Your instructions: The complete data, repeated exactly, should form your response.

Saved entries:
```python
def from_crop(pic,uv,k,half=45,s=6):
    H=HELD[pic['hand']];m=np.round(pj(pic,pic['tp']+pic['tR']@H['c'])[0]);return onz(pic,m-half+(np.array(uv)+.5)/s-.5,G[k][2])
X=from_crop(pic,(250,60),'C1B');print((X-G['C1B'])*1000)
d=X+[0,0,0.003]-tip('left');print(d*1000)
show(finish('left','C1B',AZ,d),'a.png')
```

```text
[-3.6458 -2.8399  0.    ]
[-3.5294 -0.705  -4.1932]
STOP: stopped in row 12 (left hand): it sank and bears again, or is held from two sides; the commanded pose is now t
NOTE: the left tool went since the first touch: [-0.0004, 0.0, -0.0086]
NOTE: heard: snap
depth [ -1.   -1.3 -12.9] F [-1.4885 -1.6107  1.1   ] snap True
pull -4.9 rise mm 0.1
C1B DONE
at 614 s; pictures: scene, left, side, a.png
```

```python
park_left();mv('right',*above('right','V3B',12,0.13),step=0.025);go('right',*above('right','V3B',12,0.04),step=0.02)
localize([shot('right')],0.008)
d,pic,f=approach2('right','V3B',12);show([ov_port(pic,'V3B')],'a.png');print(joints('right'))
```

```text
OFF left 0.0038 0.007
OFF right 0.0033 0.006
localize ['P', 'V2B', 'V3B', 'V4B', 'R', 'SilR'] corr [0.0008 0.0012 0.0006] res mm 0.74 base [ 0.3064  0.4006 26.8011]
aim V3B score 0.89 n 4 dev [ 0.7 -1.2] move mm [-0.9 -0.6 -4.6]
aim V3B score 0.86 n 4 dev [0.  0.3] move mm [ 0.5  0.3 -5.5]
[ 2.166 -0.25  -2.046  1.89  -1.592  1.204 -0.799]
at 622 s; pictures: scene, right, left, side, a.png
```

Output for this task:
```python
def from_crop(pic,uv,k,half=45,s=6):
    H=HELD[pic['hand']];m=np.round(pj(pic,pic['tp']+pic['tR']@H['c'])[0]);return onz(pic,m-half+(np.array(uv)+.5)/s-.5,G[k][2])
X=from_crop(pic,(250,60),'C1B');print((X-G['C1B'])*1000)
d=X+[0,0,0.003]-tip('left');print(d*1000)
show(finish('left','C1B',AZ,d),'a.png')
```

```text
[-3.6458 -2.8399  0.    ]
[-3.5294 -0.705  -4.1932]
STOP: stopped in row 12 (left hand): it sank and bears again, or is held from two sides; the commanded pose is now t
NOTE: the left tool went since the first touch: [-0.0004, 0.0, -0.0086]
NOTE: heard: snap
depth [ -1.   -1.3 -12.9] F [-1.4885 -1.6107  1.1   ] snap True
pull -4.9 rise mm 0.1
C1B DONE
at 614 s; pictures: scene, left, side, a.png
```

```python
park_left();mv('right',*above('right','V3B',12,0.13),step=0.025);go('right',*above('right','V3B',12,0.04),step=0.02)
localize([shot('right')],0.008)
d,pic,f=approach2('right','V3B',12);show([ov_port(pic,'V3B')],'a.png');print(joints('right'))
```

```text
OFF left 0.0038 0.007
OFF right 0.0033 0.006
localize ['P', 'V2B', 'V3B', 'V4B', 'R', 'SilR'] corr [0.0008 0.0012 0.0006] res mm 0.74 base [ 0.3064  0.4006 26.8011]
aim V3B score 0.89 n 4 dev [ 0.7 -1.2] move mm [-0.9 -0.6 -4.6]
aim V3B score 0.86 n 4 dev [0.  0.3] move mm [ 0.5  0.3 -5.5]
[ 2.166 -0.25  -2.046  1.89  -1.592  1.204 -0.799]
at 622 s; pictures: scene, right, left, side, a.png
```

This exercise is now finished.